I don’t bother knocking, I turn the knob and enter Bee’s room silently, closing the door behind me. My sister is curled on her side, facing the window, a sheet pulled up to her throat.

Remnants of a childhood are preserved inside this room: on the dresser sit two handmade dolls slumped against a small mirror, one is in the shape of a rabbit wearing a sunflower yellow pinafore, the other is a human girl with cat ears wearing a lavender-stained cotton dress and a ribbon made from twine tied in her strawberry-red hair. Bee grew up in this room, humming songs to herself, eyes gazing across the meadow while she counted the different shades of tulips—back when she could still see. Before it was all taken away.

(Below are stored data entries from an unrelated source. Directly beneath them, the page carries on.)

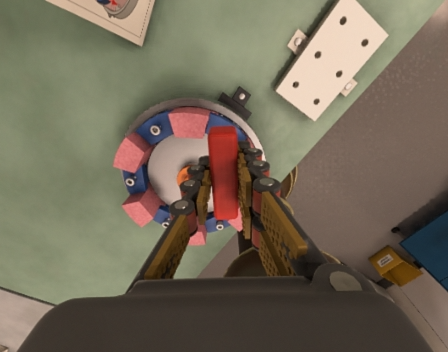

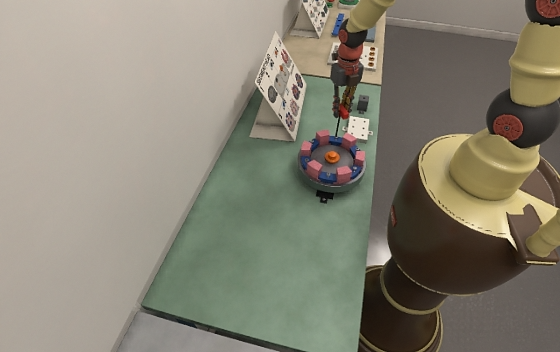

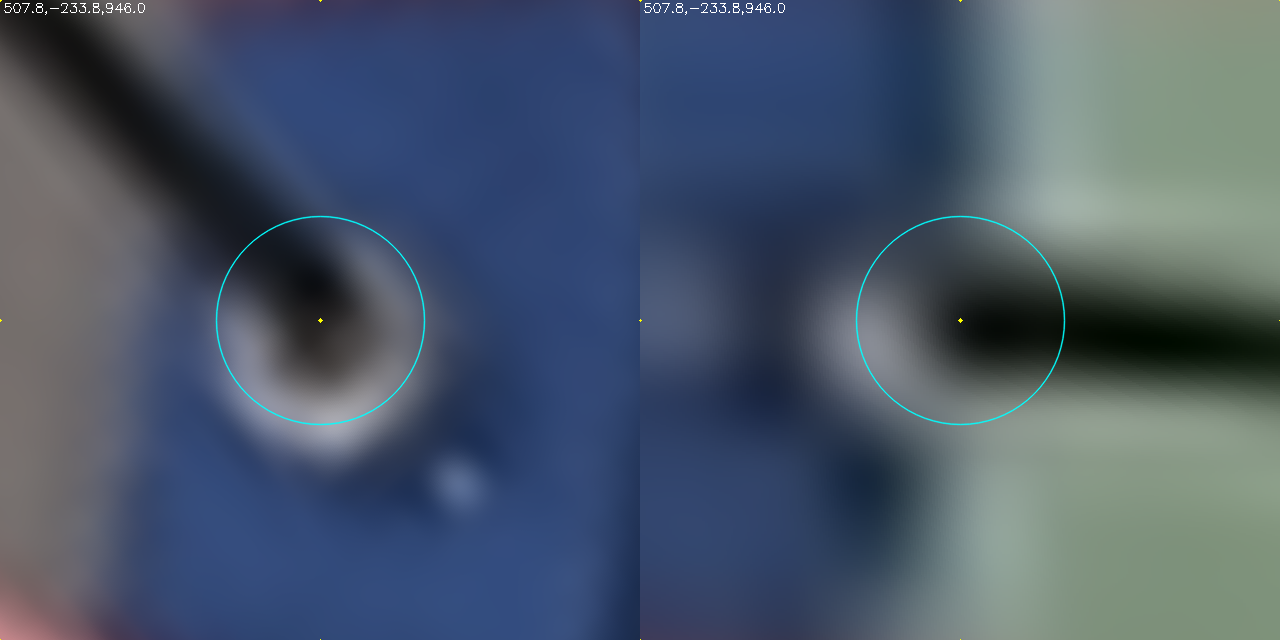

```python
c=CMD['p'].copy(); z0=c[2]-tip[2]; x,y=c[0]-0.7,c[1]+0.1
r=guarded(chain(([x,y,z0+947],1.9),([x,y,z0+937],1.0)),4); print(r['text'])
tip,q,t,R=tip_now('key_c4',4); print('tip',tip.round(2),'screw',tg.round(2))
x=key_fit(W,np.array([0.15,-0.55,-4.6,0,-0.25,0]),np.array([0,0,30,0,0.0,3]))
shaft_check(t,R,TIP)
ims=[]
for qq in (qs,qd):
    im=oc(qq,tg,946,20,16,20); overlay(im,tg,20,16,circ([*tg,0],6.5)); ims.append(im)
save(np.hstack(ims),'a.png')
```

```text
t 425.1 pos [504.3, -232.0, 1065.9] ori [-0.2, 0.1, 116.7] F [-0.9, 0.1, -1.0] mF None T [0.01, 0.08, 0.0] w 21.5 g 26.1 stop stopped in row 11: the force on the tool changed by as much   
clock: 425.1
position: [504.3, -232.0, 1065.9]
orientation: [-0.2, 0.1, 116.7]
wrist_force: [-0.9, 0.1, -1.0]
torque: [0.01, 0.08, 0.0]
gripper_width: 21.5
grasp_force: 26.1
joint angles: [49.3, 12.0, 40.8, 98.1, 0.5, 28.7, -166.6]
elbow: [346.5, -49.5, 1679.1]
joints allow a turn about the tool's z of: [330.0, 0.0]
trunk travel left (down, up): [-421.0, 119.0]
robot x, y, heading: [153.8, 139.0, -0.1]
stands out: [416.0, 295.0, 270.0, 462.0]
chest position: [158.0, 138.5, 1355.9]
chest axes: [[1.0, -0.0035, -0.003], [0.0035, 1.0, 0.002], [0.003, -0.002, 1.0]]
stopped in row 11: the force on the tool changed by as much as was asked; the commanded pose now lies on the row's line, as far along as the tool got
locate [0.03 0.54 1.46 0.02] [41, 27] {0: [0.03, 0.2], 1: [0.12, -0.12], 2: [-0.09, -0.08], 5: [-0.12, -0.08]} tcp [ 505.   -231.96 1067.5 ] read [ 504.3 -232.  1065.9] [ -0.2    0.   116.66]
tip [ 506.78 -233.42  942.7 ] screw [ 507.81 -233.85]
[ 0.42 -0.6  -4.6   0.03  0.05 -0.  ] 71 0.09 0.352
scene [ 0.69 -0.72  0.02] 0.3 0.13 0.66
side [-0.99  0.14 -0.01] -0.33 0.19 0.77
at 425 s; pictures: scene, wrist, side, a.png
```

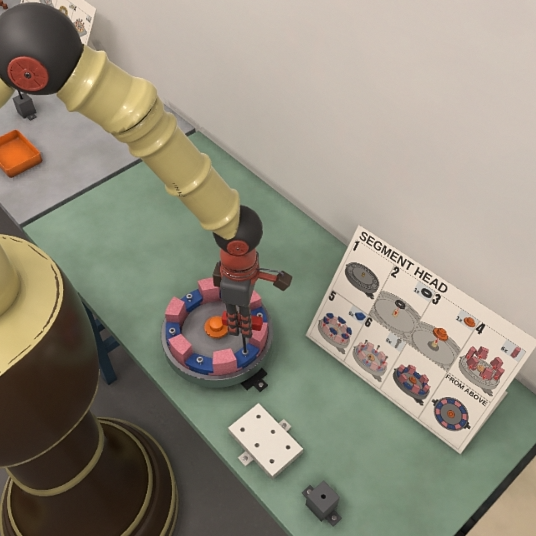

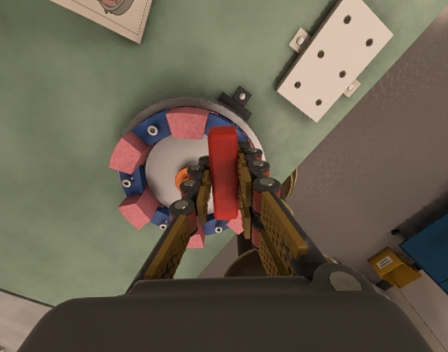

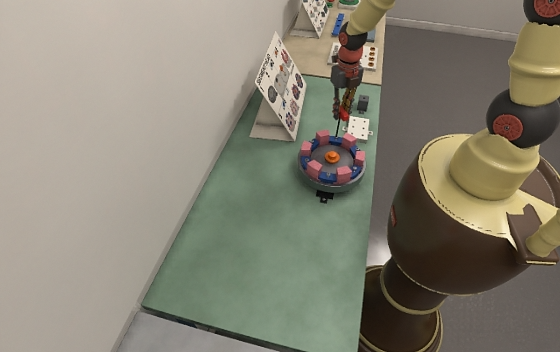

I tiptoe across the worn wood floor and sit on the edge of her bed. Maybe I shouldn’t be this close—my sister might have the pox roiling inside her, seeping from her pores, carried on her breath with each exhale. But I’ve already touched the wound on her shin, already breathed the same air.

But worse than that: I’ve felt the summer rain against my own skin, felt it soaking into my flesh. The sickness is already in our house.

Bee’s hand stirs on her pillow. She’s awake. Her gray-blue eyes flutter open, fixed on the far wall she can’t actually see. “I heard you and Theo talking downstairs,” she says. But she doesn’t roll over to face me; she keeps looking away.

“Ash and Turk went over the border.”

“Levi plans to do the ritual?” she asks.

“Yes.” I touch the hem of a pillowcase where it’s been restitched several times. Blue thread overtop white. “You could talk to Levi,” I say. “You could convince him not to do it.”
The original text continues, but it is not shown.